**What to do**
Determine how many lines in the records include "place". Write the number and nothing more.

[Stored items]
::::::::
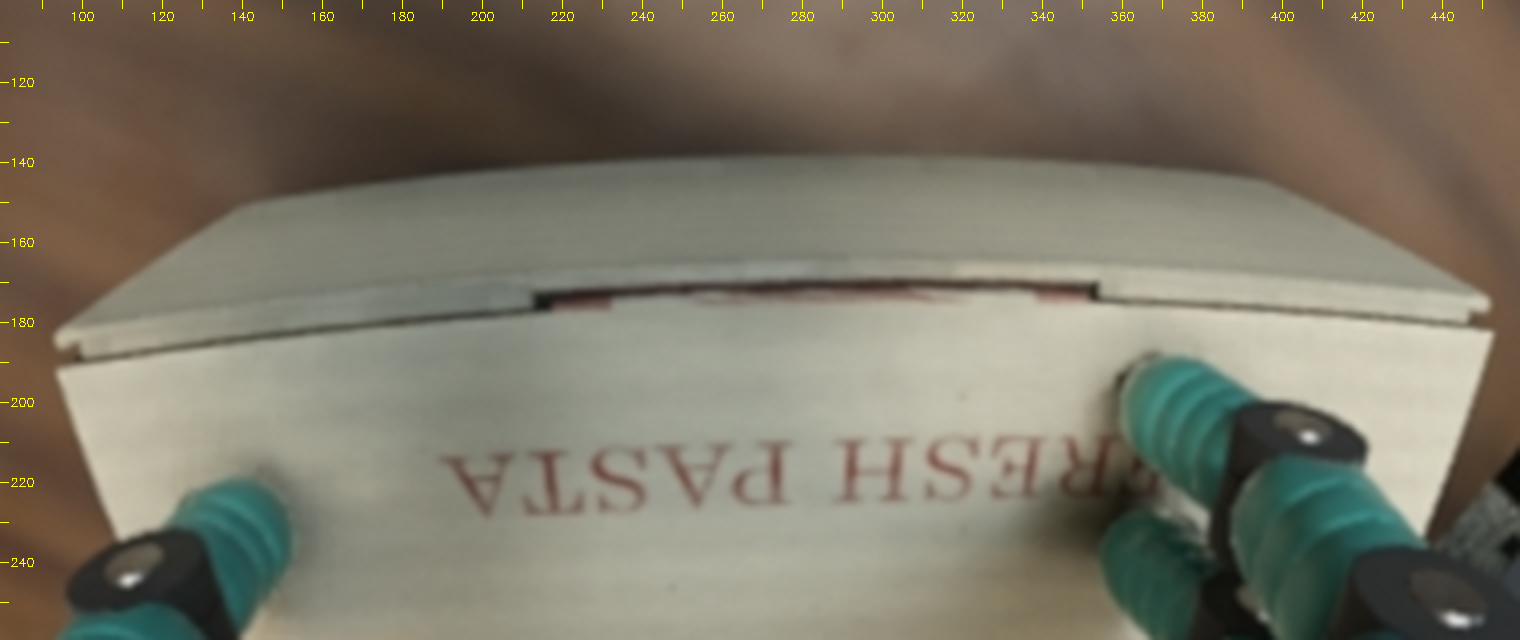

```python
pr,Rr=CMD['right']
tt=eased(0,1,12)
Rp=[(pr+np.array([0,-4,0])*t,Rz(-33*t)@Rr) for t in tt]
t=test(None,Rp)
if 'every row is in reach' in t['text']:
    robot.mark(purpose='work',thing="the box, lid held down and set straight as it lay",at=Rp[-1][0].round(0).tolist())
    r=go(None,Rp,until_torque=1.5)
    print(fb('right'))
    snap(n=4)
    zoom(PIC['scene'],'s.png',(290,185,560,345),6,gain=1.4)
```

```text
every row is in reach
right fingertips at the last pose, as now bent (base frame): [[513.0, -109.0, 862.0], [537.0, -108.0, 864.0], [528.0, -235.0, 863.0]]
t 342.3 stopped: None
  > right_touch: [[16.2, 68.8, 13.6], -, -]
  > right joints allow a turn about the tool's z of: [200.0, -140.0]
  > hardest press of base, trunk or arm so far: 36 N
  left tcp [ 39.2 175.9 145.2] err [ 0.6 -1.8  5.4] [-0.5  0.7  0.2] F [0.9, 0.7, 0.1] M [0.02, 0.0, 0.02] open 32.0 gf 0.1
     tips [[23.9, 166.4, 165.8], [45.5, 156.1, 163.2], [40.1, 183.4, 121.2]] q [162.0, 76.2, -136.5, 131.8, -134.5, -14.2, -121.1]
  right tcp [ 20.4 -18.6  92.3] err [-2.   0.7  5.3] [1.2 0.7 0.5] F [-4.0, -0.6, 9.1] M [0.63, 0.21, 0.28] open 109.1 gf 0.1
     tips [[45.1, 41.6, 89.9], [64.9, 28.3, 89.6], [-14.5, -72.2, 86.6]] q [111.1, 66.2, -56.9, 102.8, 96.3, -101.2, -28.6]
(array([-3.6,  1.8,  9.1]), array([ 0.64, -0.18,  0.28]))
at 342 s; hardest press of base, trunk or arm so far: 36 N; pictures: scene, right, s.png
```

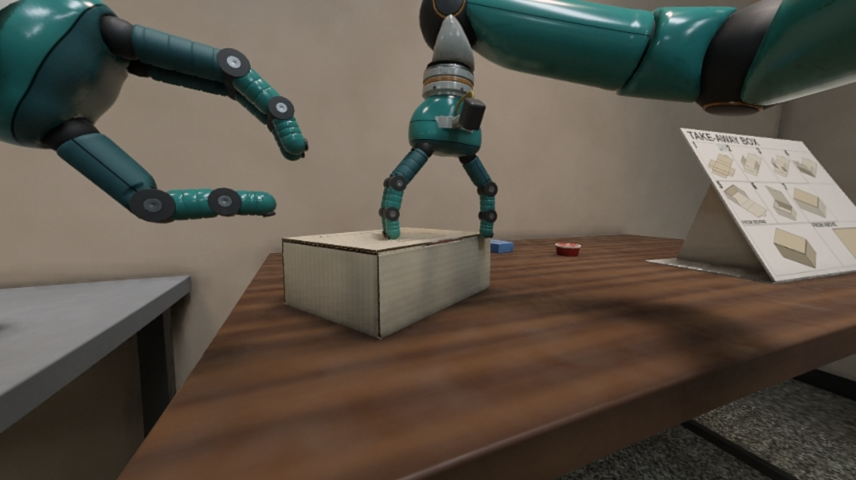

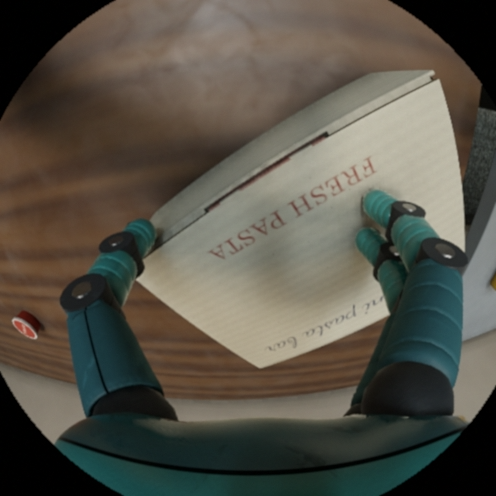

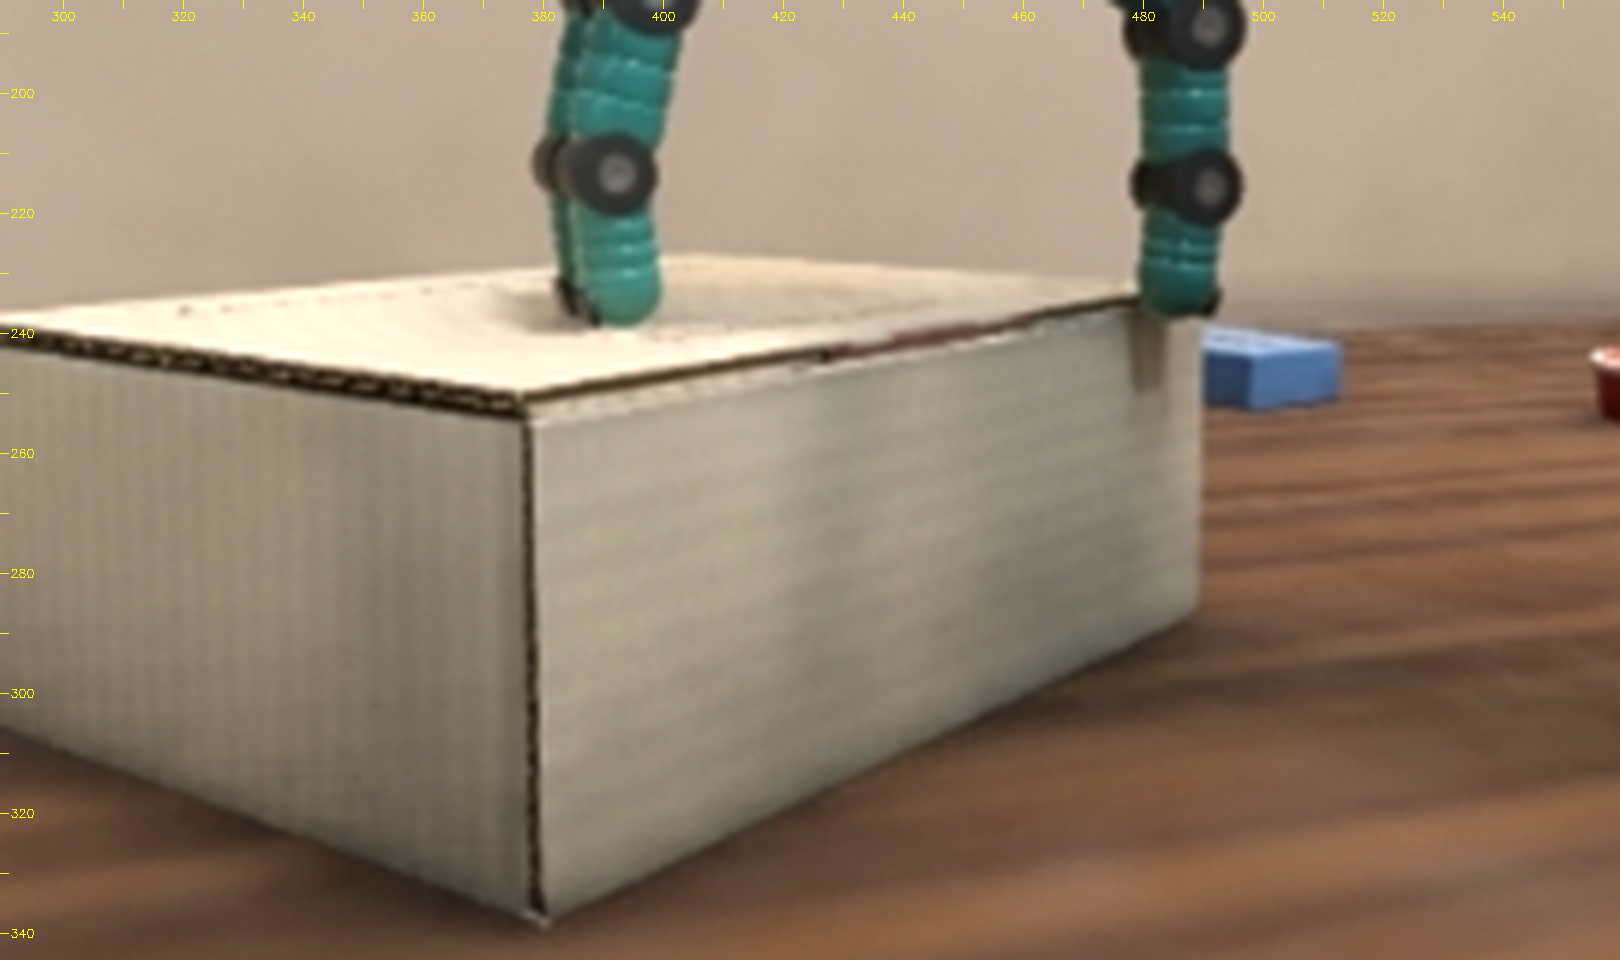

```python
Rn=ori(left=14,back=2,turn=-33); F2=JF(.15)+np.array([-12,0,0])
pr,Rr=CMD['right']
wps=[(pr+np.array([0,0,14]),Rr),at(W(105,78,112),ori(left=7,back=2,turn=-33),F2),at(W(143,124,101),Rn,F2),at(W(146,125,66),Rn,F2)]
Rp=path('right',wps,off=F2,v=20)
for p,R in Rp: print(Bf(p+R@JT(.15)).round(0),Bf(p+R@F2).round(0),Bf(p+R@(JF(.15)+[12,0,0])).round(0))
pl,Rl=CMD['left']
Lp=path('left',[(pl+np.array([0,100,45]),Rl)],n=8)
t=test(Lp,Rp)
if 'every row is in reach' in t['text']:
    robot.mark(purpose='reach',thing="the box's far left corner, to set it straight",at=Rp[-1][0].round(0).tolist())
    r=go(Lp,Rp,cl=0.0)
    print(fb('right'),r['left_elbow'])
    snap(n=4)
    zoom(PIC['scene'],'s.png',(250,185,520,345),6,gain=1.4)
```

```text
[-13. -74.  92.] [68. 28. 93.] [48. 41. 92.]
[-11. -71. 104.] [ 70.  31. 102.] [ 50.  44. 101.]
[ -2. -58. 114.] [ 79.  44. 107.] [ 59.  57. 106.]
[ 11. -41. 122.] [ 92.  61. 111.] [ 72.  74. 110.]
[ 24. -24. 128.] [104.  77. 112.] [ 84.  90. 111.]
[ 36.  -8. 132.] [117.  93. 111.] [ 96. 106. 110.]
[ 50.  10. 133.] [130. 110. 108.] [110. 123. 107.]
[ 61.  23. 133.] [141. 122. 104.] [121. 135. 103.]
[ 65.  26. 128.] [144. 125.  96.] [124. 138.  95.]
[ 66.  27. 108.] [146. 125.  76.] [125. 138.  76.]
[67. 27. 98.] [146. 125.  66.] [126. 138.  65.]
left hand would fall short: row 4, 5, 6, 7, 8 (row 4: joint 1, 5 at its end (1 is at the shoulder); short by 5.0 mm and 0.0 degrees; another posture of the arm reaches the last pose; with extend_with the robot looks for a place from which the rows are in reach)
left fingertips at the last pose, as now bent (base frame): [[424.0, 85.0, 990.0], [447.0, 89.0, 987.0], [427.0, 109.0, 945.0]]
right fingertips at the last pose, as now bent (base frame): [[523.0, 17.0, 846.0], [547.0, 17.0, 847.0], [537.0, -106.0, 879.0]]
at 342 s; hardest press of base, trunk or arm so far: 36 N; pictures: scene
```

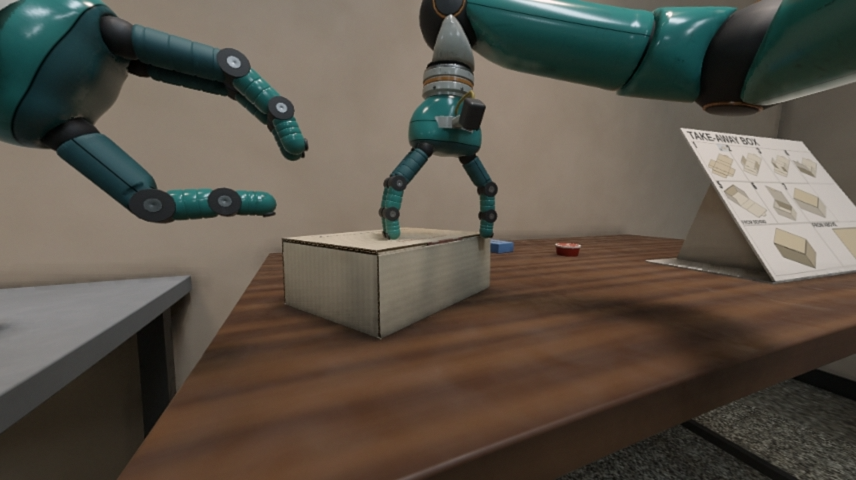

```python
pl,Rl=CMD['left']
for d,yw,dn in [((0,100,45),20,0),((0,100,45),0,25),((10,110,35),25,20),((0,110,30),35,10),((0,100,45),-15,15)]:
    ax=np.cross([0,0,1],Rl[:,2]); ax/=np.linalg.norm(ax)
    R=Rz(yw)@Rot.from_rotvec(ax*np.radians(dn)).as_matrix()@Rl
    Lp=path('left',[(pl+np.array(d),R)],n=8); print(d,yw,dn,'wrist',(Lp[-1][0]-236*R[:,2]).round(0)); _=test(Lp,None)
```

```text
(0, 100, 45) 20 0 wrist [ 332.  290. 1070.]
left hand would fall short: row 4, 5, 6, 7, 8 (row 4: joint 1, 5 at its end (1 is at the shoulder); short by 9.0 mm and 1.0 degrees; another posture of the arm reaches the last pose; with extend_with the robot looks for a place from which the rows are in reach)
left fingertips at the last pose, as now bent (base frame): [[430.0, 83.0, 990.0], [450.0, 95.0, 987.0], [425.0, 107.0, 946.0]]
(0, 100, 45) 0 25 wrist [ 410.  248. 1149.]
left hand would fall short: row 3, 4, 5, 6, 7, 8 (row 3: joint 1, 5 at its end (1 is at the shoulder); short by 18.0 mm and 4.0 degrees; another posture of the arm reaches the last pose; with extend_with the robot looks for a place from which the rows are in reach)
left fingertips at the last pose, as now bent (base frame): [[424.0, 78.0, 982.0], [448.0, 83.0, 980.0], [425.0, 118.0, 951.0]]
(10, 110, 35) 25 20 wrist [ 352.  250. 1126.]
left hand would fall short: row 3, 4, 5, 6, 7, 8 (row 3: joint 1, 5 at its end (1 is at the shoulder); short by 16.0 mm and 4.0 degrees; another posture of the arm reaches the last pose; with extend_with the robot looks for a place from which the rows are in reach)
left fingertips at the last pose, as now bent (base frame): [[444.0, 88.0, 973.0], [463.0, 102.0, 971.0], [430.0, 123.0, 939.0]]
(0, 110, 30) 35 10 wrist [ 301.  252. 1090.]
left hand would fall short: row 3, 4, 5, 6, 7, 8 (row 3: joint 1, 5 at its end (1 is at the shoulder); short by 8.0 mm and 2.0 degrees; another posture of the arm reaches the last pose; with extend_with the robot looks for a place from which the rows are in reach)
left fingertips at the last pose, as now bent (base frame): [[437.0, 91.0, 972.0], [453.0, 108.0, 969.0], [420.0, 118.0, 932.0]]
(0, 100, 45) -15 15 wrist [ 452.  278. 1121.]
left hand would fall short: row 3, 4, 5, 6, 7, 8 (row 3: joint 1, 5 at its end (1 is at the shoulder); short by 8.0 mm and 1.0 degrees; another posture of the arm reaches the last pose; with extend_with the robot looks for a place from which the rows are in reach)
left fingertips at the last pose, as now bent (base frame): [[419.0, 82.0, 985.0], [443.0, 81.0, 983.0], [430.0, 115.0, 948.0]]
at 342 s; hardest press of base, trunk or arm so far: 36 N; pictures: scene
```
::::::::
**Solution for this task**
6